Local election officials let partisan color$ $how

by

Voter entering polling placeAt least 26 officials who will be supervising tomorrow's election in three battleground states have made political donations in the last four years, the Sunlight Foundation has found.

The thousands of dollars donated by elections officials in Ohio, Florida, and Colorado illustrates an under-appreciated fact of American political life: Election officials are often political partisans who either run for office in the same elections they supervise or owe their jobs to people who do. 

A comparison of names of the nation's 8,920 local elections officials with a list of 2010 and 2012 campaign donors compiled in Influence Explorer yielded 1,599 matches for contribution total of nearly $1 million. But because many names are common, we can't be sure that all of the political donors we found are in fact the same people as the elections officials on our list.

Even so, some positive identifications are possible: Nationwide, we found 241 donors identified themselves as elections officials in the donor database, listing their occupation as "board of elections supervisor," "county/town clerk," or "elections manager." The percentage of giving by these self-identified local election officials is seven times the national rate of giving: Less than half of one percent of voting age Americans made political contributions in the current election cycle.

Nor is it likely our study caught all the donations: On federal level, only political donations over $200 are required to be reported to the FEC while state campaign finance laws vary widely in terms of what needs to be disclosed, including employment information. Influence Explorer relies on information reported to the Federal Election Commission and state officials, captured by the Center for Responsive Politics and the National Institute of Money in State Politics.

Much has been made about the partisan political profiles of secretaries of state, who in 36 states serve as the top elections official. One of the most famous controversies involved Katherine Harris, later a Republican member of Congress, the secretary of state in overseeing the Florida recount that sent the 2000 presidential election to the Supreme Court.

Far less attention has been focused on local elections officials, who literally hold the keys to the elections machines. They are the front-line enforcers in what is a highly decentralized voting system in the United States.
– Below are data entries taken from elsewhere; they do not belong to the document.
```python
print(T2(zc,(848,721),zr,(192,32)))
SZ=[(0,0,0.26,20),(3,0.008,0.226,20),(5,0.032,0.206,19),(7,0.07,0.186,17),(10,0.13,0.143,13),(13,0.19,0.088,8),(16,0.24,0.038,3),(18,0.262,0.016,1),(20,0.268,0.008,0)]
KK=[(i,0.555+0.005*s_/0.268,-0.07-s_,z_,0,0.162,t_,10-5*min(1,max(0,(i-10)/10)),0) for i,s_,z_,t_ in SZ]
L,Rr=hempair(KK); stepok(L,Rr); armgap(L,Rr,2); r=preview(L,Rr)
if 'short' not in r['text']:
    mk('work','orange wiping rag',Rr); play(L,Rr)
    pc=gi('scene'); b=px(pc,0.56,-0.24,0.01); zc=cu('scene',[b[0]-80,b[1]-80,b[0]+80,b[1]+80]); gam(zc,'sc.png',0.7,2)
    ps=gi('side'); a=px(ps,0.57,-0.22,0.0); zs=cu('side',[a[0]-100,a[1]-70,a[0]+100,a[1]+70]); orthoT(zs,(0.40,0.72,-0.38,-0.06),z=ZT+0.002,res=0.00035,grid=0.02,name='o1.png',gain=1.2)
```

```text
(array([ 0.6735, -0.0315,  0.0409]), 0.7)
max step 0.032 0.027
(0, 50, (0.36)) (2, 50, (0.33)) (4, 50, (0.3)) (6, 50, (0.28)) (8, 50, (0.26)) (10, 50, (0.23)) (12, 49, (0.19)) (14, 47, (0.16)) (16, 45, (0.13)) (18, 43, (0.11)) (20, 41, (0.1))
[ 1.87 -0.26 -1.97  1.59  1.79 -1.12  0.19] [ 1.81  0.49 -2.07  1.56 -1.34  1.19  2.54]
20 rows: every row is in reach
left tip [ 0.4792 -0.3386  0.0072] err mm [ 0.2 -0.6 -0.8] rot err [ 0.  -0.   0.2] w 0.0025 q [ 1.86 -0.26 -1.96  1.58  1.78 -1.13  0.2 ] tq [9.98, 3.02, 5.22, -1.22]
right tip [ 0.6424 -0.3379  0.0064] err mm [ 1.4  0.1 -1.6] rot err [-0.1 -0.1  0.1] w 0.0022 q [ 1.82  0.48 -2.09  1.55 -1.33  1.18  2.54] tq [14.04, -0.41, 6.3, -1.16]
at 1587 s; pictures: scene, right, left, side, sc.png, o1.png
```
Their responsibilities include voter registration, processing and counting absentee ballots, recruitment and training of poll workers, maintenance and modernization of election equipment and Election Day operations.
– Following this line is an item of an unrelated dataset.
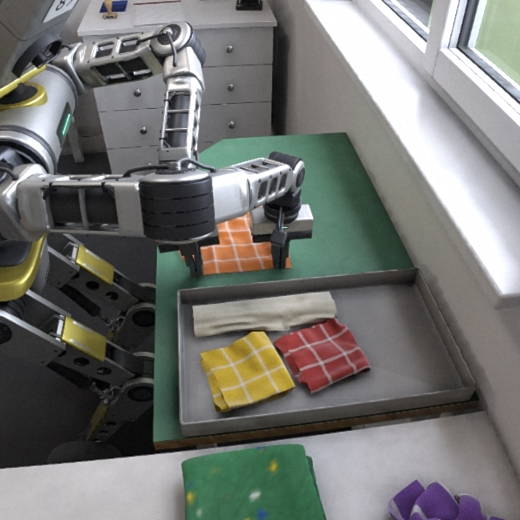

In an interview earlier this year, Rick Hasen, an elections law expert on the faculty of the University of California's Irvine campus, recounted how elections officials in one small California town steamed open absentee ballots to "see if they were votes for incumbents," tossing out the votes that were not.

Most of the donations Sunlight matched to names of local elections officials found relatively modest, ranging from the single digits to $5,000. They appeared to be nearly evenly divided by party: 46 percent of the names we matched to local elections officials supported Democratic candidates or causes, compared to 52 percent for Republicans. Recipients ranged from state and federal candidates to local party organizations.

There is nothing illegal about elections officials making political donations or engaging in politics; the Supreme Court protects such activities as a form of free speech. One local official who has made donations, William Shubat of Bellaire, Ohio, insisted they do not create a conflict of interest.

"Not at all. I give to my party. I don't usually give to candidates," Shubat told Sunlight. "My job is such that I don't do any campaigning or anything of that sort. I don't know how it is in other states, but here in Ohio you take an oath to uphold fair voting standards when you take office as an election official."

Others see it differently.  Last week, a respected non-partisan civic watchdog group in Philadelphia issued a sharp rebuke when the chair of the commission that oversees that city's elections sent an email urging support for President Barack Obama and the rest of the Democratic ticket. 

"This sends a really bad message to voters," said Zack Stalberg, head of Philadelphia's Committee of 70, "because it suggests that the person in charge of elections — the chairwoman — really has a very direct result in the outcome."

Browse to see whether your local election official has made a political donation. 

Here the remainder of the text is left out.